Monday, Oct. 07, 1996

MILESTONES

BORN. To MELANIE GRIFFITH, 39, and ANTONIO BANDERAS, 36; a daughter, Stella del Carmen; in Spain. She is Banderas' first child and Griffith's third.

RELEASED. BARRY GOLDWATER, 87, conservative icon and former Arizona Senator; from a Phoenix hospital following treatment for a minor stroke.

RULED INCOMPETENT. JOHN E. DU PONT, 57, eccentric millionaire and chemical heir; to stand trial in the slaying of Olympic wrestler David Shultz; in Media, Pennsylvania.

ARRESTED. ROBERT KIM, 56, civilian Navy computer analyst; on charges of passing classified documents on North Korea and U.S. policy to a South Korean attache; in Alexandria, Virginia. Kim, a South Korean native, became a U.S. citizen in 1974. He faces a maximum 10-year jail sentence if convicted.

AILING. SEYMOUR CRAY, 71, the Thomas Edison of the supercomputer; after suffering a broken neck and severe head injuries in a highway crash; in Colorado Springs, Colorado.

DIED. NICU CEAUSESCU, 45, playboy son of executed Romanian dictator Nicolae Ceausescu; following surgery to stem internal bleeding caused by liver disease; in Vienna.

EXECUTED. NAJIBULLAH, 49, former Soviet-backed President of Afghanistan who had spent more than four years in refuge at a U.N. compound; in Kabul. Najibullah, a ruthless security chief who ruled from 1986 until 1992, was found hanged after the Taliban rebels captured Kabul. Afghanistan will now be ruled by strict Islamic law.

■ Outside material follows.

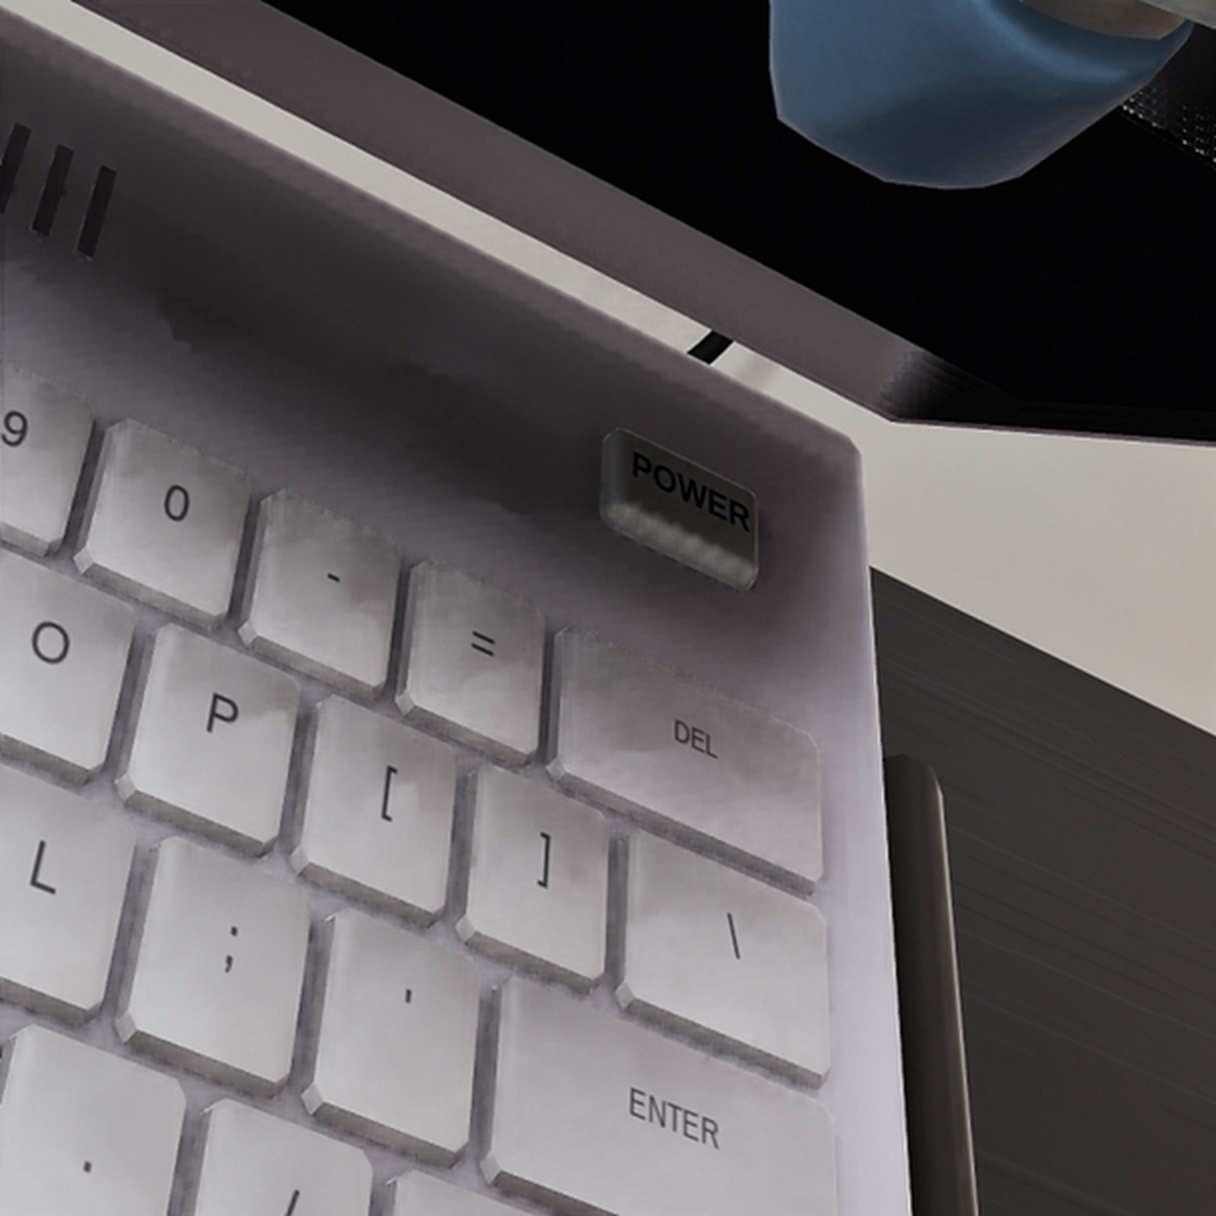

DIED. BOB DENT, 66, cancer patient; by lethal injection at the hand of Dr. Philip Nitschke; in the world's first legal mercy killing; in Darwin, Australia.

DIED. DOROTHY LAMOUR, 81, actress who took to the road--sometimes sporting only her signature sarong--with Bing Crosby and Bob Hope; in Los Angeles. Though she starred in more than 50 movies, Lamour won over audiences--particularly G.I.s during World War II--with the seven road films she made with Crosby and Hope, surviving the jungle, a malevolent aunt and the wisecracking duo at her side who vied relentlessly for her affections.

DIED. PAUL ERDOS, 83, quirky Hungarian-American mathematician with more than 1,500 papers to his name; of a heart attack while living homeless, by choice; in Warsaw.

DIED. PAVEL SUDOPLATOV, 89, Stalin's spymaster who claimed he stole atom-bomb secrets from the U.S. and plotted the death of Leon Trotsky; in Moscow.

DIED. SABINE ZLATIN, 89, Polish-born nurse who risked her life to give dozens of Jewish children refuge at an isolated farmhouse in Izieu, France, during World War II; in Paris.